Я отрицательно покачал головой.

— Думаешь, у таких вещей есть срок годности? — ляпнул я в шутку, но он не улыбнулся. — В любом случае, как ты можешь догадаться, вся эта гей-штука не слишком хорошо прошла.

— Черт, Беннет, — вздохнул он. — Что случилось?

— Ну, я долго откладывал свой камин аут. По сути, я даже не рассматривал вариант открыться им до тех пор, пока у меня не появился первый настоящий бойфренд в колледже, но даже тогда я все равно трусил. В конце концов, я понял, что просто должен сказать им, потому что продолжать хранить это в секрете выматывало все нервы и постоянно держало меня в стрессе.

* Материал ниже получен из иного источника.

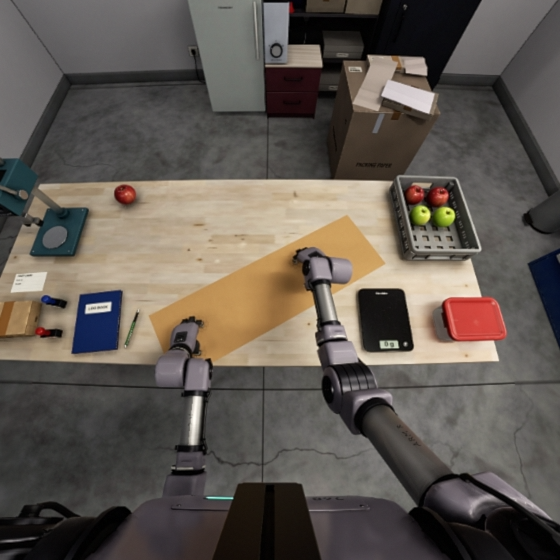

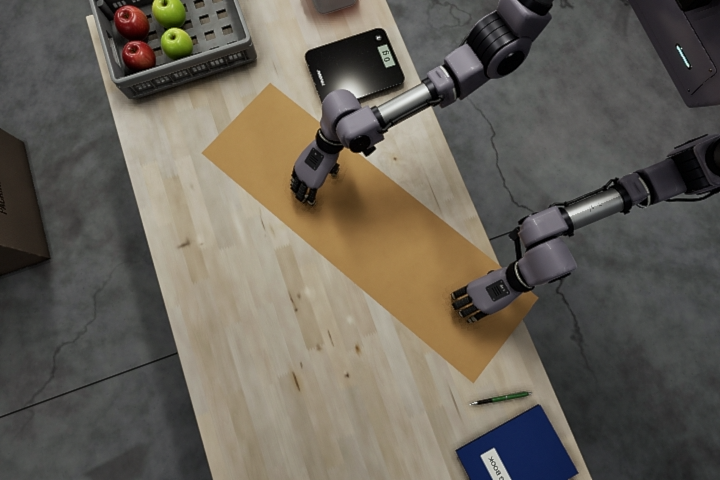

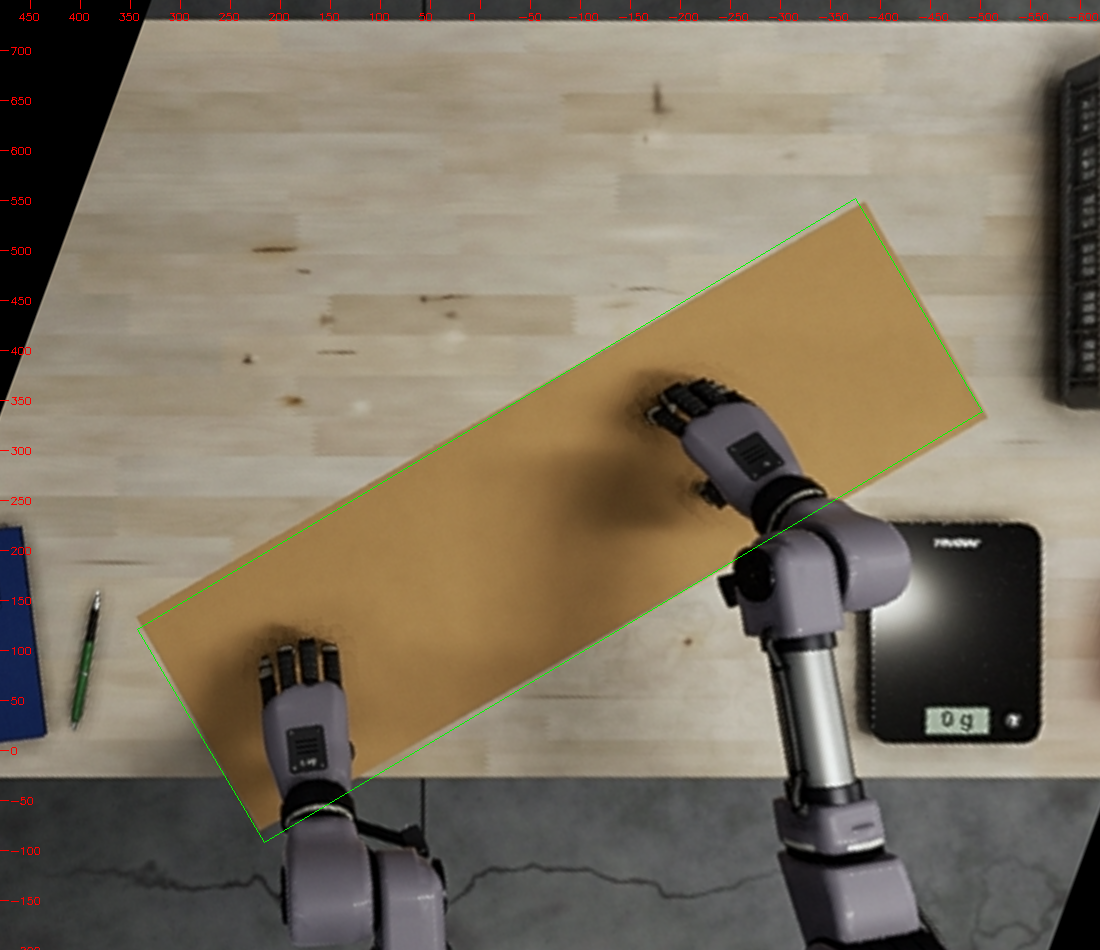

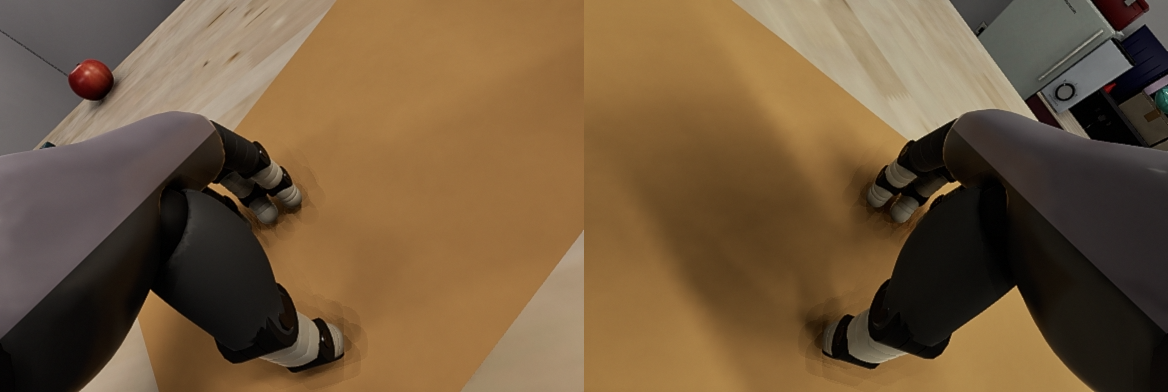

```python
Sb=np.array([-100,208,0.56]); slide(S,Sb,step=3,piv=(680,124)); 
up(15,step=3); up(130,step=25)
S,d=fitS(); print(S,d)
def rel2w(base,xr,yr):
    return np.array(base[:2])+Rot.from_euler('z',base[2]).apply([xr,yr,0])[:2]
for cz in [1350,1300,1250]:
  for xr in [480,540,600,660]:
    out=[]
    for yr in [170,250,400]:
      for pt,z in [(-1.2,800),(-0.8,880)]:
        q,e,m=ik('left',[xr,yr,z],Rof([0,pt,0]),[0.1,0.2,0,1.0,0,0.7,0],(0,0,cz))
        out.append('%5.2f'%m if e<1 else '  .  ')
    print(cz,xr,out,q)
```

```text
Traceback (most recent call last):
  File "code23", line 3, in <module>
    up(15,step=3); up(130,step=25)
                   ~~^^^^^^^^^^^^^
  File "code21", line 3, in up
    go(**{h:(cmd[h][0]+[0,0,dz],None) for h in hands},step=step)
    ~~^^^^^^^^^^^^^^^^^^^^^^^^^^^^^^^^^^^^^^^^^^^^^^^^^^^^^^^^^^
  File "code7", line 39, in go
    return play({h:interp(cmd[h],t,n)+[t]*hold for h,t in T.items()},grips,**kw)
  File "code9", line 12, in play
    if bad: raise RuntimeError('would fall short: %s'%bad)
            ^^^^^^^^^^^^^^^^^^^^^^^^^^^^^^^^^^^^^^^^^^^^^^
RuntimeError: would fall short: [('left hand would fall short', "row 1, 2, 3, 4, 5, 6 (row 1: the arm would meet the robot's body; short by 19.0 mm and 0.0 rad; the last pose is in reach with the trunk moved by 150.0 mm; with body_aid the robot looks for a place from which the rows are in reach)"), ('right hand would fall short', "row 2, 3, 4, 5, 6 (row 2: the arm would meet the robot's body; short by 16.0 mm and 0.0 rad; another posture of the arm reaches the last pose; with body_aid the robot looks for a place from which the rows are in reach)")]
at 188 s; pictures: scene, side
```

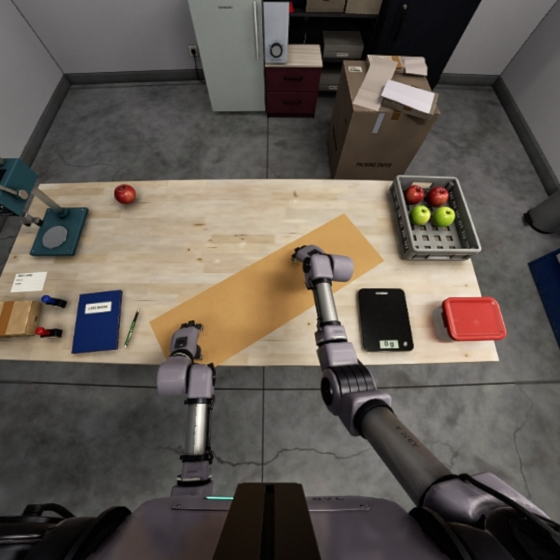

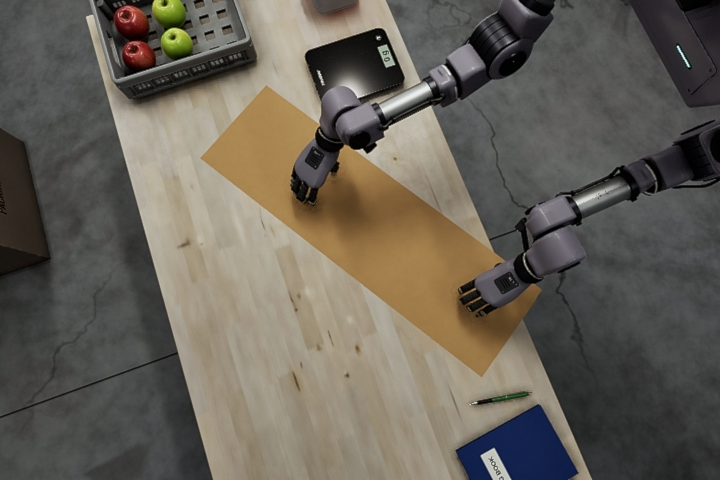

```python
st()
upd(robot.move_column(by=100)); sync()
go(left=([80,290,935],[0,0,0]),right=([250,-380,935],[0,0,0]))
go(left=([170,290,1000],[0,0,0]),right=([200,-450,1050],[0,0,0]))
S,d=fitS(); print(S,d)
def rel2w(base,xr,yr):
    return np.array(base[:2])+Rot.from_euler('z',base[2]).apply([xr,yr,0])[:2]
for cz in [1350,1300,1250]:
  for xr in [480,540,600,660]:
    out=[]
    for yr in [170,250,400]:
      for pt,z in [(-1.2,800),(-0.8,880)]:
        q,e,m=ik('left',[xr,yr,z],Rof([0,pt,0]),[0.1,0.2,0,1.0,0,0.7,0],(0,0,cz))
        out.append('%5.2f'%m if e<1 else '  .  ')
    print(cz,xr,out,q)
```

— И как ты это сделал? Что ты сказал?

— Я уже был готов все им рассказать. Мы собирались вместе поужинать в пятницу вечером у них дома, и я знал, что это будет прекрасная возможность открыться без лишних свидетелей. В случае, если бы все прошло слишком напряженно, я мог бы просто уйти. Но как только мы сели за стол, отец опередил меня. Посмотрел мне прямо в глаза и спросил, какого черта я творю.

Сделав глубокий вдох, я попытался абстрагироваться от давно забытых эмоций, которые во мне порождали воспоминания о том вечере.

— Я не сразу понял, о чем он говорит, и, должно быть, мама заметила эту растерянность на моем лице. Она объяснила, что отец столкнулся с одним из моих друзей из Гарварда на поле для гольфа в тот день, и он познакомил отца с моим парнем. Я думал, что умру прямо там.

— О черт, Бенни, — пробормотал Зендер, и то, как он называл меня не по имени, а моим старым прозвищем, необъяснимо успокаивало, не давая разбушеваться ожившим эмоциям из-за воспоминания об отцовской ярости. Я сомневался, что Зендер сам замечает, как все чаще обращается ко мне именно так в последние пару дней, поэтому не заострял на этом внимание, но дорожил каждым таким моментом, будто сокровищем.

— Да. Оказалось, это был Эйден, и он даже попытался исправить ситуацию, — я бросил на Зендера быстрый взгляд после упоминания имени Эйдена.

Они ладили чуть лучше, но я не был уверен, как он отреагирует на мои рассказы об отношениях с другим мужчиной. Черт, я даже не знал, догадался ли Зендер, что именно с Эйденом я и лишился девственности. Но он не выглядел расстроенным. Линия его плотно сомкнутой челюсти казалась немного более напряженной, но на этом и все. Когда он немного расслабился, я продолжил.